On April 16, 2013, HEDA sought, and was granted, the right to intervene in the forfeiture action. HEDA is the operator of Center Stage. The electronic-gaming devices used in the operation of Center Stage were leased by HEDA from each gaming device's respective manufacturer or developer. HEDA purportedly operated Center Stage under a “Class C Special Permit to Operate Bingo Games” granted by the Houston County Commission to operate charitable bingo games under Amendment No. 569 to the Alabama Constitution of 1901. In addition to offering electronic gaming and Roubingo, Center Stage also offered traditional “paper bingo,” live entertainment, and a bar.
HEDA leases the facility premises from Center Stage Alabama, Inc. Center Stage Alabama, Inc., was initially named as a defendant in the forfeiture action, but it was dismissed on the ground that it had no interest in the seized property.
Two of the developers, Baron America, LLC, and Select Electronic Development, Inc. (“SED”), intervened in the forfeiture action, each asserting ownership of some of the equipment seized from Center Stage. Before trial both Baron America and SED filed formal notice with the trial court relinquishing their claims to any of the seized property. Neither Baron America nor SED participated in the trial of this matter, and they are not parties to this appeal.
Amendment No. 569 was proposed by Act No. 94–606, Ala. Acts 1994, p. 1120, submitted at the November 8, 1994, general election, and proclaimed ratified January 6, 1995. See Local Amendment, Houston County, § 1, Ala. Const. 1901 (Off.Recomp.).
A bench trial was conducted beginning on August 7, 2013. Over three days, the trial court heard live testimony from law-enforcement personnel who had participated in the investigation and search of Center Stage. The testimony of several witnesses was received via submission of deposition transcripts; one of those witnesses was HEDA's expert witness, who generally testified that the electronic-gaming devices seized by the State operated in such a way as to comply with the definition of “bingo” as defined by this Court in previous cases discussed infra. The parties also offered into evidence over 50 exhibits, including video of game play at Center Stage taken by an undercover officer. Following the close of evidence, the parties submitted posttrial briefs.

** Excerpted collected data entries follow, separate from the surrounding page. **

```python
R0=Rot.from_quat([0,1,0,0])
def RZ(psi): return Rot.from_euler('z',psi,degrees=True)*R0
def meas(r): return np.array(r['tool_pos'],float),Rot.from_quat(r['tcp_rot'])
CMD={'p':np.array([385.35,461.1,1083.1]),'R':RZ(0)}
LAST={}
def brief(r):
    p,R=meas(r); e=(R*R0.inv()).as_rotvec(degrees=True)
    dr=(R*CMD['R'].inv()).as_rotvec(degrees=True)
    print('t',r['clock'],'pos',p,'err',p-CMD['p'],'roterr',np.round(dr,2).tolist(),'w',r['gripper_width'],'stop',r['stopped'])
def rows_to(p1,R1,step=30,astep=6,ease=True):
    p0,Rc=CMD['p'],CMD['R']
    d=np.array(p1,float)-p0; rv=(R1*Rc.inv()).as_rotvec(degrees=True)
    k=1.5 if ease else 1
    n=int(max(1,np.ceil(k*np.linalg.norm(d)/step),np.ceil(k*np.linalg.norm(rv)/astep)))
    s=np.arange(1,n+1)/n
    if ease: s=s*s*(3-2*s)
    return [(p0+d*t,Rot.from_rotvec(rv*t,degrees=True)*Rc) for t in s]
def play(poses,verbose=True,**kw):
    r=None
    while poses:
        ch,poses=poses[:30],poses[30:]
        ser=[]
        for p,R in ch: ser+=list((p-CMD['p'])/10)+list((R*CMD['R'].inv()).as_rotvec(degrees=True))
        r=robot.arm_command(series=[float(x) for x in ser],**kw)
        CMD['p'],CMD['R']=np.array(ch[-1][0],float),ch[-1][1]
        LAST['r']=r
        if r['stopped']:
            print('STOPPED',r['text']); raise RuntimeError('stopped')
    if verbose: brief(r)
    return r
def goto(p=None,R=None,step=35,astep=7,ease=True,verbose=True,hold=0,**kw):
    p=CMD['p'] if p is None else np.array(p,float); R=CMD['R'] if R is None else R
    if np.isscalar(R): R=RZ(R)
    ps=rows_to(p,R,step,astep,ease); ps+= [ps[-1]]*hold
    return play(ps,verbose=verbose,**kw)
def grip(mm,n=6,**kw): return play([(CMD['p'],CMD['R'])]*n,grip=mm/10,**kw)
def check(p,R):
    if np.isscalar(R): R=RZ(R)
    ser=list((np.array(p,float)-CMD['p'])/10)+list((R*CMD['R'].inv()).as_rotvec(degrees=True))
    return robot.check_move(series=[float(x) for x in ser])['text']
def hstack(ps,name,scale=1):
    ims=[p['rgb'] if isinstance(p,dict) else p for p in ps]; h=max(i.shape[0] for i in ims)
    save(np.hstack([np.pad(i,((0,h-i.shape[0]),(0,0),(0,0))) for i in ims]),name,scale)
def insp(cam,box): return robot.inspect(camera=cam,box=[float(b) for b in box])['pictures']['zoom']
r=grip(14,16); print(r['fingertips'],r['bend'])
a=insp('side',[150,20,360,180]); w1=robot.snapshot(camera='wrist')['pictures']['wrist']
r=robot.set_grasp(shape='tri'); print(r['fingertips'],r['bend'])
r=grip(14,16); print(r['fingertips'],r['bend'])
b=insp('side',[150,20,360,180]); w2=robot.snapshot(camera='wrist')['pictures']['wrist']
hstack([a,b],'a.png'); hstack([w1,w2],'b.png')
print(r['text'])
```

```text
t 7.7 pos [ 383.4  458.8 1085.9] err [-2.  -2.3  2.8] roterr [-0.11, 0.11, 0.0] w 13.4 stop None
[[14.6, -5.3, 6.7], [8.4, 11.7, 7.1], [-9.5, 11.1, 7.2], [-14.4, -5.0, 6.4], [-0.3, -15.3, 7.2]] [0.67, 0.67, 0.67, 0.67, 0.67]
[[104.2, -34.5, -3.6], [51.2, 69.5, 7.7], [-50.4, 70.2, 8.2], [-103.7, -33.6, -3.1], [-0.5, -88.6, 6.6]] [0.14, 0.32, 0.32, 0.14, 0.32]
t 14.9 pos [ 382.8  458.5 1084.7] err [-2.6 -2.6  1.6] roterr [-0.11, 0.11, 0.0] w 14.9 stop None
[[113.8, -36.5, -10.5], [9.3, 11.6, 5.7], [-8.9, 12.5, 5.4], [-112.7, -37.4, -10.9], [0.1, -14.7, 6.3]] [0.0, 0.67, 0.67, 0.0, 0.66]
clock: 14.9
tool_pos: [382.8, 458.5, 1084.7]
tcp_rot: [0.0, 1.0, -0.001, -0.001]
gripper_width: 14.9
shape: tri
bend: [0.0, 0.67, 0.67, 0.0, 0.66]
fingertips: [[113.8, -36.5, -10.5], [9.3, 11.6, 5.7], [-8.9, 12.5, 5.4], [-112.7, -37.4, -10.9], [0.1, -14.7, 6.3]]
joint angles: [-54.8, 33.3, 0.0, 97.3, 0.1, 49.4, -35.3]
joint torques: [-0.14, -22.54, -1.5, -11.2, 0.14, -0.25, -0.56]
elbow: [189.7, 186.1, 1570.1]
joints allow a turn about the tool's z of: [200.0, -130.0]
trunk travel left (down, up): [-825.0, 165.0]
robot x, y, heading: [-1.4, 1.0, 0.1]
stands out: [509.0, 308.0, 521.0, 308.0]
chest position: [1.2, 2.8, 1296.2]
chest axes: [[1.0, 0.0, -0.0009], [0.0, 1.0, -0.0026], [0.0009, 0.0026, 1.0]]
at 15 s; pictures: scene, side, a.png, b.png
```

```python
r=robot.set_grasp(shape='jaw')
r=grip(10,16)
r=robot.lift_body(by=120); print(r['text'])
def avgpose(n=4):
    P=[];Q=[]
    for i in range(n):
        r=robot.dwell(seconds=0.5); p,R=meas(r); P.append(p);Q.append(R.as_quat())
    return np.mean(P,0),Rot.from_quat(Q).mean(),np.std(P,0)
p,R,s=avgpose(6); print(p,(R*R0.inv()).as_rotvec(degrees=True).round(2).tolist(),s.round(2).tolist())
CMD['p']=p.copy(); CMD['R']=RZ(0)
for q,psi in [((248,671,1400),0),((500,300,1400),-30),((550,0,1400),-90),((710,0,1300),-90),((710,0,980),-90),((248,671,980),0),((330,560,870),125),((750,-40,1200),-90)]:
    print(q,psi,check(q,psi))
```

On October 17, 2013, the trial court entered an order and final judgment. The trial court concluded that the devices, including the electronic devices, computer servers, and Roubingo tables, constituted illegal gambling devices. The trial court further concluded that the United States currency and other seized “gambling paraphernalia” was being used in connection with the illegal gambling operation. The trial court ordered that “the gambling devices ... be destroyed or otherwise disposed of by the State of Alabama” and ordered the State to deposit the seized currency into the State's General Fund. The trial court denied HEDA's postjudgment motion, and HEDA timely appealed.
II. Standard of Review
The trial court issued its judgment following a bench trial at which evidence was presented ore tenus.
“Our ore tenus standard of review is well settled. ‘ “When a judge in a nonjury case hears oral testimony, a judgment based on findings of fact based on that testimony will be presumed correct and will not be disturbed on appeal except for a plain and palpable error.” ’ Smith v. Muchia, 854 So.2d 85, 92 (Ala.2003) (quoting Allstate Ins. Co. v. Skelton, 675 So.2d 377, 379 (Ala.1996) ).
“ ‘ “The ore tenus rule is grounded upon the principle that when the trial court hears oral testimony it has an opportunity to evaluate the demeanor and credibility of witnesses.” Hall v. Mazzone, 486 So.2d 408, 410 (Ala.1986). The rule applies to “disputed issues of fact,” whether the dispute is based entirely upon oral testimony or upon a combination of oral testimony and documentary evidence. Born v. Clark, 662 So.2d 669, 672 (Ala.1995). The ore tenus standard of review, succinctly stated, is as follows:
“ ‘ “[W]here the evidence has been [presented] ore tenus, a presumption of correctness attends the trial court's conclusion on issues of fact, and this Court will not disturb the trial court's conclusion unless it is clearly erroneous and against the great weight of the evidence, but will affirm the judgment if, under any reasonable aspect, it is supported by credible evidence.” ’
“Reed v. Board of Trs. for Alabama State Univ., 778 So.2d 791, 795 (Ala.2000) (quoting Raidt v. Crane, 342 So.2d 358, 360 (Ala.1977) ). However, ‘that presumption [of correctness] has no application when the trial court is shown to have improperly applied the law to the facts.’ Ex parte Board of Zoning Adjustment of Mobile, 636 So.2d 415, 417 (Ala.1994).”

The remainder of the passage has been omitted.